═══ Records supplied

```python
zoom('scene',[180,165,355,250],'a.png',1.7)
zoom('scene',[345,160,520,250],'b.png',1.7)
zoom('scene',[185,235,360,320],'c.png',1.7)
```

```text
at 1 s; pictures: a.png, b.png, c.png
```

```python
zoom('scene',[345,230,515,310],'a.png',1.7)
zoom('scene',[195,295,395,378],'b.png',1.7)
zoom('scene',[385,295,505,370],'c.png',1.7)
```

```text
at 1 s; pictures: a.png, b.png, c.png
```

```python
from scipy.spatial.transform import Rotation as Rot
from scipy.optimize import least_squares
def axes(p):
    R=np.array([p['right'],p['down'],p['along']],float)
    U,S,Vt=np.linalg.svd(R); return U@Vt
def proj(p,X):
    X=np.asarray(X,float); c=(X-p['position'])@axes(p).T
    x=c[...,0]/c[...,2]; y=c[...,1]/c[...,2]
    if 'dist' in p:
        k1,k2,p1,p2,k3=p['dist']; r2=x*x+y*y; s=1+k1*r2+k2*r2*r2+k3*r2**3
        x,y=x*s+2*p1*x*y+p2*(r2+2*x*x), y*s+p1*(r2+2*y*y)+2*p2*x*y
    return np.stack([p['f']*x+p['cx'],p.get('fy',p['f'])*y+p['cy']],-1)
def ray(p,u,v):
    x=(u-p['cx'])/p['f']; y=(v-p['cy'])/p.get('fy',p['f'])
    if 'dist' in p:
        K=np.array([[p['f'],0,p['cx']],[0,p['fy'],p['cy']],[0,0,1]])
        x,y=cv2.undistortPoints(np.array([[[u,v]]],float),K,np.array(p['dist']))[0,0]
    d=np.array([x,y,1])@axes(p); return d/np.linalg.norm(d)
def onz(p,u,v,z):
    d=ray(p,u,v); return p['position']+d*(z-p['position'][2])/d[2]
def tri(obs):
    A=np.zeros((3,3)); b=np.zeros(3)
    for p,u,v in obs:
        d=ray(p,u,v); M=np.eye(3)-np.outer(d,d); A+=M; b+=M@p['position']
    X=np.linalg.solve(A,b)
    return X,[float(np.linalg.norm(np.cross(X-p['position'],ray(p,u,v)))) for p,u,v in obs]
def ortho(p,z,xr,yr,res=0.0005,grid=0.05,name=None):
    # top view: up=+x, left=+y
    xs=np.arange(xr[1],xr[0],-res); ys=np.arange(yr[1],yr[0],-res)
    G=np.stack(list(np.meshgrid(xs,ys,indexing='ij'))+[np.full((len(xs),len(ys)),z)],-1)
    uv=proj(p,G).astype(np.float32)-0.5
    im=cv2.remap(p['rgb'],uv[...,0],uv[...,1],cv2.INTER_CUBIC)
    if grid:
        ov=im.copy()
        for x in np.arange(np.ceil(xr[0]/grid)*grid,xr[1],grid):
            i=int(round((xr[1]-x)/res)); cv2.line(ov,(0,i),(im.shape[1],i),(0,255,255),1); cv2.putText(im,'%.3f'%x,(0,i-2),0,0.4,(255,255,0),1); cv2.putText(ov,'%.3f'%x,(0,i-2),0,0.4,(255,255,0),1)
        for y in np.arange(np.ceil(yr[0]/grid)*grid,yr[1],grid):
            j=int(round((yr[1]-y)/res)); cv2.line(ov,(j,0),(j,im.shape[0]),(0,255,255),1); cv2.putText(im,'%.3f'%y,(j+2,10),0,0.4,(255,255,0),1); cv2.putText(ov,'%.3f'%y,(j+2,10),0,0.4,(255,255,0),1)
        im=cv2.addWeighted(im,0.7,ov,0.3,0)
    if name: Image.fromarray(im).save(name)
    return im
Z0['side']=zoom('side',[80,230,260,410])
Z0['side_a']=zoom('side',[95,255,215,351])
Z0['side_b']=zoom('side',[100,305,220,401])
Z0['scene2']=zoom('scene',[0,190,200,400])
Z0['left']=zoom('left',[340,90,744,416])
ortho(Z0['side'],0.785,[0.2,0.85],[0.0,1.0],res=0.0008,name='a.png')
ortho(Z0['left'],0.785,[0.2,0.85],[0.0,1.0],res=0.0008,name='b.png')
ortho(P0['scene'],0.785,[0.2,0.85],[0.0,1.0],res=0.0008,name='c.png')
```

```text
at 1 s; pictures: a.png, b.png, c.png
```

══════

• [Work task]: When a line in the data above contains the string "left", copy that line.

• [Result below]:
    # top view: up=+x, left=+y
Z0['left']=zoom('left',[340,90,744,416])
ortho(Z0['left'],0.785,[0.2,0.85],[0.0,1.0],res=0.0008,name='b.png')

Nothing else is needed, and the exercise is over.